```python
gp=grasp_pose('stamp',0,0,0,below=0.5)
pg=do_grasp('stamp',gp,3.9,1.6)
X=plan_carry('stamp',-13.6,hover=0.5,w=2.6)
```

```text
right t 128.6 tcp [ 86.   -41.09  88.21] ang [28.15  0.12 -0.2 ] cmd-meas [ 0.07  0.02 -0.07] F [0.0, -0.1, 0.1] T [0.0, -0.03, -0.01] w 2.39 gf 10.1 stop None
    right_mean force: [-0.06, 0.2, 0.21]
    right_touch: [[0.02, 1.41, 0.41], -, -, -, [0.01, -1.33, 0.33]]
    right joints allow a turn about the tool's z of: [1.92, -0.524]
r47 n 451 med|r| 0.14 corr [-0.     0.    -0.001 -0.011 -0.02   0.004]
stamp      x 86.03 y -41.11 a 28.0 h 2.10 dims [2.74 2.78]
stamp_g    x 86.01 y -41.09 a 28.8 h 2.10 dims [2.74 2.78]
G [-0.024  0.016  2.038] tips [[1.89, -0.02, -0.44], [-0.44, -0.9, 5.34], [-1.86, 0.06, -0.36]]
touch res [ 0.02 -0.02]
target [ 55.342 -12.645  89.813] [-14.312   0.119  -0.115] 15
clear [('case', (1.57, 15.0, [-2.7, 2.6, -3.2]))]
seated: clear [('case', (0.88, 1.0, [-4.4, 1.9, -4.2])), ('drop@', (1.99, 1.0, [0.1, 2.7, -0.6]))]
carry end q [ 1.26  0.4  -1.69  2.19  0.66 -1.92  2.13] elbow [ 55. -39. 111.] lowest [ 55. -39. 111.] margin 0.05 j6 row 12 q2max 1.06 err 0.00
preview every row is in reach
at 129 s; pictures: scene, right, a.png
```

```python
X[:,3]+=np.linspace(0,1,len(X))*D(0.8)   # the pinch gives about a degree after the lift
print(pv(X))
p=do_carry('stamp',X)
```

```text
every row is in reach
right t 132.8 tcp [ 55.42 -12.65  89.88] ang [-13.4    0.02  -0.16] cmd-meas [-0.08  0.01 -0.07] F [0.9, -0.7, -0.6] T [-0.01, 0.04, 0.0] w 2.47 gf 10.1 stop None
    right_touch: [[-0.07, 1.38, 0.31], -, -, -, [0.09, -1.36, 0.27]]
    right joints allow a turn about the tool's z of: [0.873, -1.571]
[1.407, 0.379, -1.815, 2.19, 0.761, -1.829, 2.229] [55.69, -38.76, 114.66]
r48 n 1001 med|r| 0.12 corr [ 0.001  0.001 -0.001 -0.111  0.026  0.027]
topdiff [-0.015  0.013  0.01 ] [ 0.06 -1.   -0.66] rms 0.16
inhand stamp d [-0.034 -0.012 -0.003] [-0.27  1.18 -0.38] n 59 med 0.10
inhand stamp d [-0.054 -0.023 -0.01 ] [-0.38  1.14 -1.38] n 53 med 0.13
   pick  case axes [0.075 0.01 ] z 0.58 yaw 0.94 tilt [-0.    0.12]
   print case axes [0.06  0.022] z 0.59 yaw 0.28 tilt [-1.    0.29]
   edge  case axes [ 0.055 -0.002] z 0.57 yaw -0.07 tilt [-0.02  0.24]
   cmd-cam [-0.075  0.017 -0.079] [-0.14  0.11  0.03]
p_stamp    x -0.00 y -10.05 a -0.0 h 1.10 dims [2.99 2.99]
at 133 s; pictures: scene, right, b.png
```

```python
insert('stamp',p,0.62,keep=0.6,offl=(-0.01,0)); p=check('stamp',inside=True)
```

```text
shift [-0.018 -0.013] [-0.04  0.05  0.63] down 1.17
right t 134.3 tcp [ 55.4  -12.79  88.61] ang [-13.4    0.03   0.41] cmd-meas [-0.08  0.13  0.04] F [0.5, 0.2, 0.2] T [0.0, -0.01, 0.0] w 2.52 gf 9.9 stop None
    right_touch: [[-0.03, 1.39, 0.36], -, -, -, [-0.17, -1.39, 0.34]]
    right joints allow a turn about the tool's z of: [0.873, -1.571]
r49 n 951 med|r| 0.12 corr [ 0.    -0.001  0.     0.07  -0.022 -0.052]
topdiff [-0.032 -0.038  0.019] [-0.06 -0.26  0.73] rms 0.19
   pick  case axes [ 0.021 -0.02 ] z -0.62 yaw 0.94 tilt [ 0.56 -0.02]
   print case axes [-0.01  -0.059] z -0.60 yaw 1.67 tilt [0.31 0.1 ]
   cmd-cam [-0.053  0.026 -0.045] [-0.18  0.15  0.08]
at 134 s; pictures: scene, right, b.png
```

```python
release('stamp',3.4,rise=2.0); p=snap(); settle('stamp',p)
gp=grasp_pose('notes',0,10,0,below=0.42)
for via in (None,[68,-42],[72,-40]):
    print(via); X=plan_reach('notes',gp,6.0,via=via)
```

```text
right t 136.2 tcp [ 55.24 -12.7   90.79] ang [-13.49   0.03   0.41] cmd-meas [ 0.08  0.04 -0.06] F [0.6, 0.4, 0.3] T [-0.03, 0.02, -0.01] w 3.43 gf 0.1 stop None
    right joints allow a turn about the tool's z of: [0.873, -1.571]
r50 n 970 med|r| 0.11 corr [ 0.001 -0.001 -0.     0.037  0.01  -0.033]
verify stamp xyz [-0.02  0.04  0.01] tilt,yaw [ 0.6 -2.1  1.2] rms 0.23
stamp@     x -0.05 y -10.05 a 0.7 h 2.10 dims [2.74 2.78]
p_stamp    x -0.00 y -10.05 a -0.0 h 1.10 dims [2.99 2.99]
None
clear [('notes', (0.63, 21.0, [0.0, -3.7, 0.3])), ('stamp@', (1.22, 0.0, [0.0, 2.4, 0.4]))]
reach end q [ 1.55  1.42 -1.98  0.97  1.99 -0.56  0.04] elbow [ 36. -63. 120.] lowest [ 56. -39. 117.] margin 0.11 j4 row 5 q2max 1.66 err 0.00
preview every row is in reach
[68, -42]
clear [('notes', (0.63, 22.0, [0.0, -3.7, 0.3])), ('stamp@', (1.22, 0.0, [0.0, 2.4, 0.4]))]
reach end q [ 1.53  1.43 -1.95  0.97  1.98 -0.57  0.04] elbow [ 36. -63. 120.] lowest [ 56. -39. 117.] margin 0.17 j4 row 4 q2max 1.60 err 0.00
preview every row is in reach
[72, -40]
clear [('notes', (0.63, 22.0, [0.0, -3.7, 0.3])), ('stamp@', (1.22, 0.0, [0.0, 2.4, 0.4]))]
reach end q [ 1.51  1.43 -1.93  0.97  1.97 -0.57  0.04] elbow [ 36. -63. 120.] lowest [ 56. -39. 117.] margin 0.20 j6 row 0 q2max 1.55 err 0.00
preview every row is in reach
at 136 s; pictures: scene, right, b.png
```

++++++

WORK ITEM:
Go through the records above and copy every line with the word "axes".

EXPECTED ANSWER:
   pick  case axes [0.075 0.01 ] z 0.58 yaw 0.94 tilt [-0.    0.12]
   print case axes [0.06  0.022] z 0.59 yaw 0.28 tilt [-1.    0.29]
   edge  case axes [ 0.055 -0.002] z 0.57 yaw -0.07 tilt [-0.02  0.24]
   pick  case axes [ 0.021 -0.02 ] z -0.62 yaw 0.94 tilt [ 0.56 -0.02]
   print case axes [-0.01  -0.059] z -0.60 yaw 1.67 tilt [0.31 0.1 ]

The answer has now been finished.